Today, while walking back to work from lunch, a man on the street tried to stop me to talk to me. He was one of those guys hawking bus tours around the city. His attempt was simple. He basically got in my way while shouting, “Hi, pretty! Excuse me, pretty! Excuse me, pretty!”
I swerved around him as I said, “No thank you” because I assumed he was trying to sell me a bus tour.
This is normally enough of a maneuver to get someone to stop trying to talk to me on the street.
Undeterred, the man continued to follow me shouting, “Excuse me, pretty! One minute, pretty!” I replied forcefully, “I live here.” But he didn’t stop. A bit unnerved, I ducked into the next deli and he finally went away.
Here’s the thing: I live in New York City. People are constantly talking to you in the streets, whether they’re selling you something or just asking you to take a picture of them (“with the building in the background!”). But for some reason, this encounter made me uncomfortable.
There’s no way to say this without sounding like a douche bag, but I struggle sometimes with how to respond to stranger compliments. On one hand, sure, some people are probably genuinely just trying to be nice. But on the other, I kind of just want to walk to work without being appraised. I especially want to walk to work without being accosted.
Calling me “pretty” does not give you the right to otherwise treat me however you please. Compliments do not make it okay for you to make me feel uncomfortable or ignore my polite request to keep moving.
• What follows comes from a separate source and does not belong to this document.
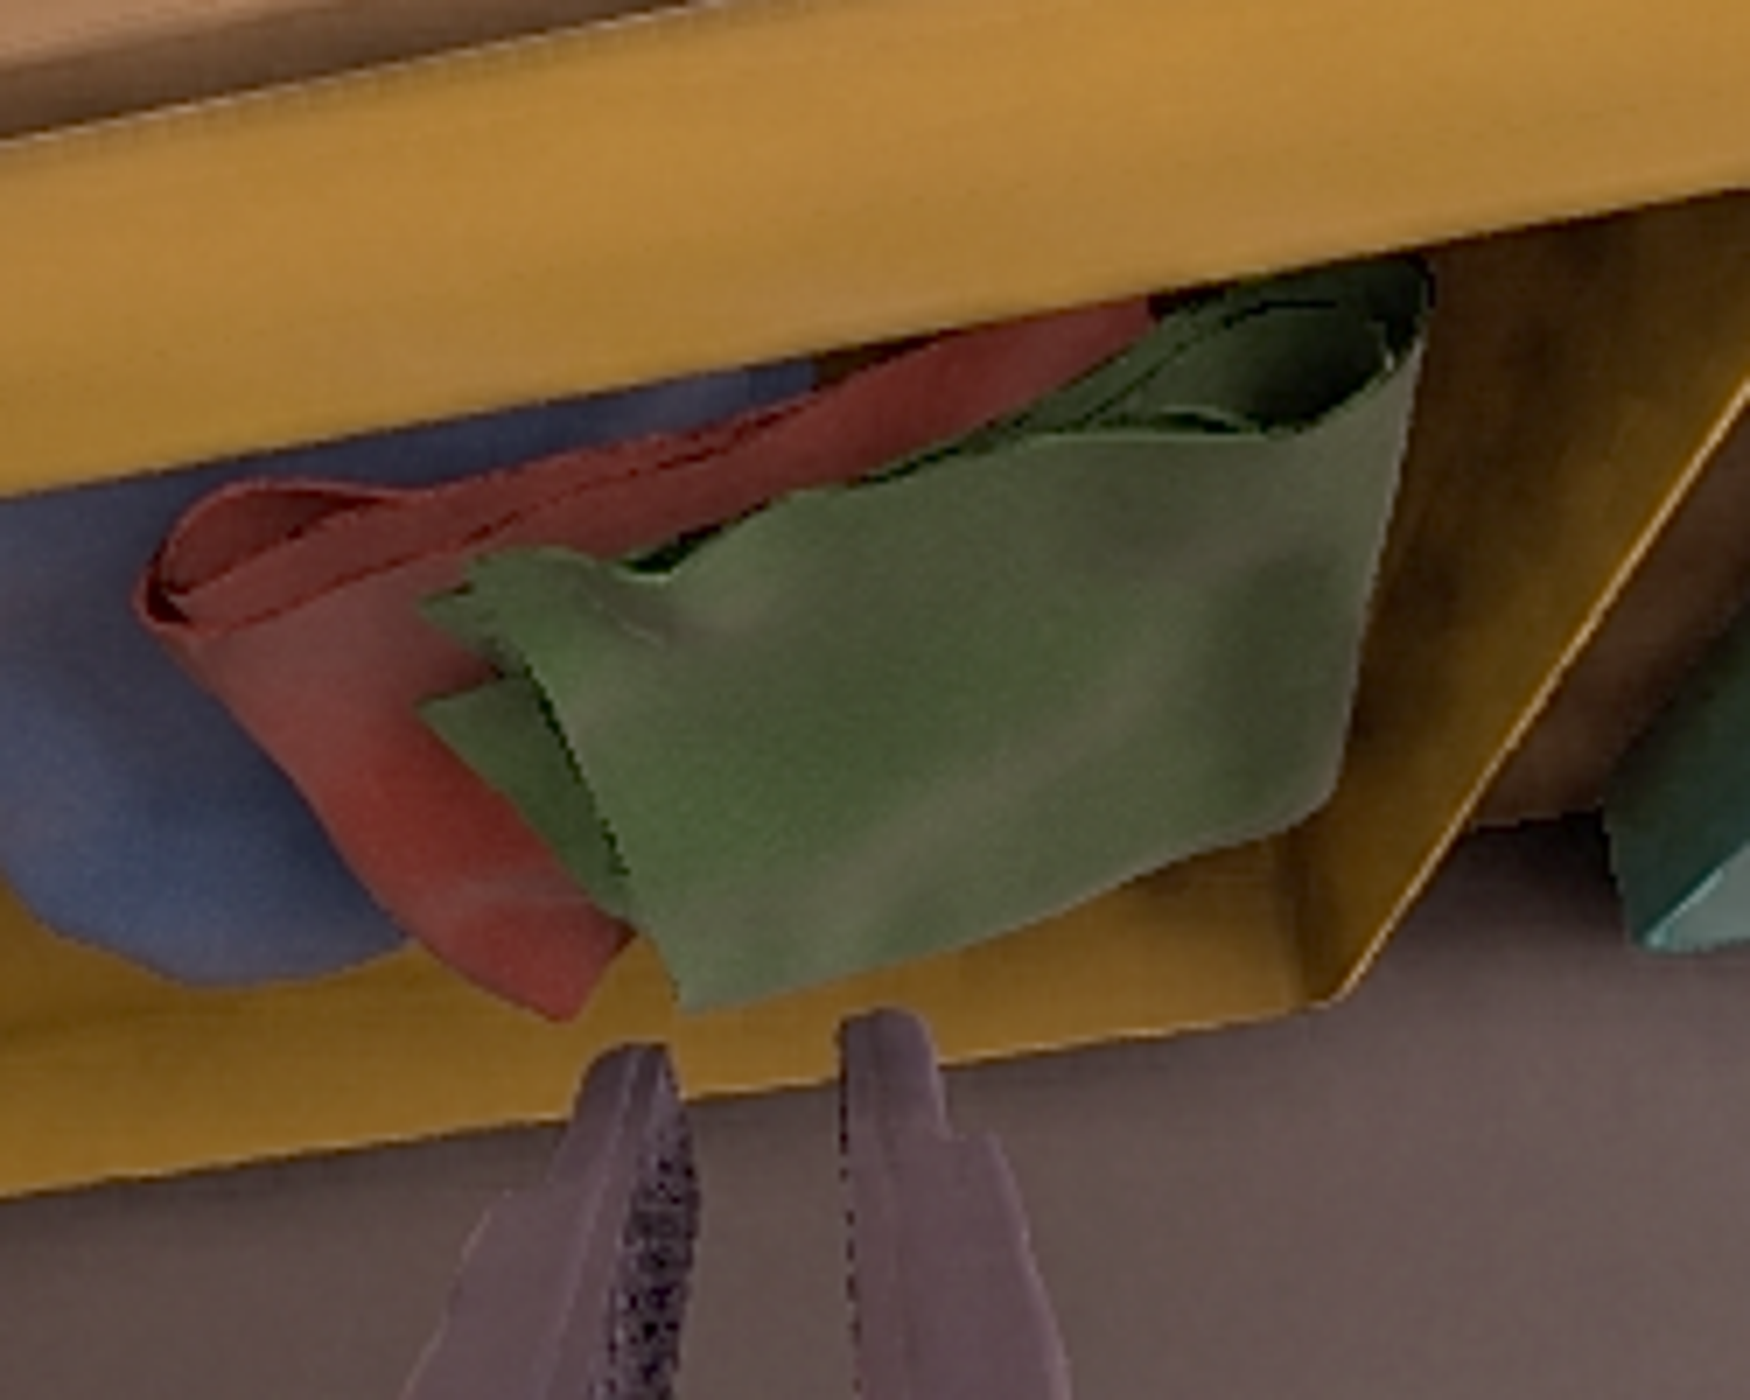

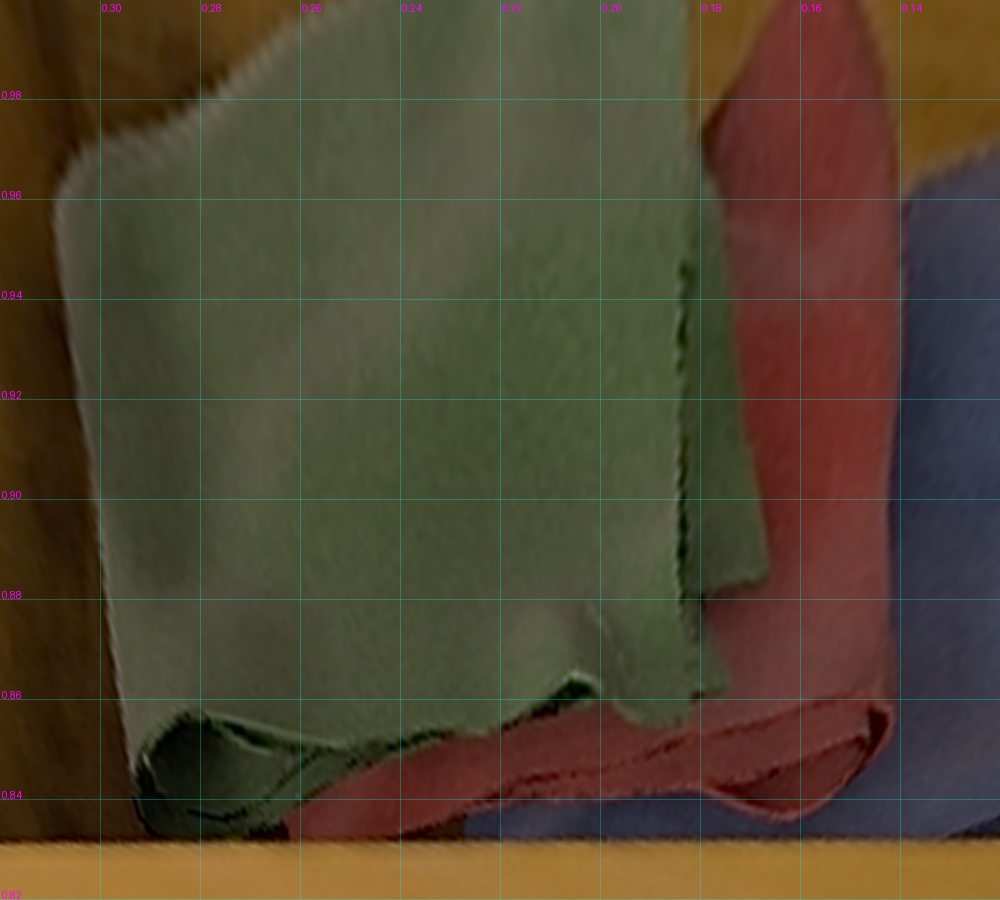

These thoughts were all coursing around in my head as I sat back at my desk, and then I saw this article. The author articulately captured the frustration of being a female (fat, thin, whatever –simply being some kind of woman opens you up to these kinds of annoyances and threats) and simply trying to get around.
I think the most frustrating part is that there’s nothing we womenfolk can do to make this go away completely on our own. We can start the conversations, we can bring the problem to light, but we need the people shouting at us from cars and whistling from outside of bodegas to get on board. The people cat-calling need to decide they don’t want to make anyone uncomfortable before it will ever stop.
Because, as the author of that article points out, sticking up for ourselves can often put us in worse danger.
I like to give some people the benefit of the doubt. I know men who call women “sweetie” because they genuinely view it as a term of endearment. I’ve had men comment on my appearance in a way that I know they weren’t trying to pressure me into reacting any particular way or to make me feel uncomfortable. When it comes to defining harassment, sometimes I don’t even know if I can accurately point out where the line is.
But it’s there. And the more and more we talk about it, the better I think we’ll get at defining it.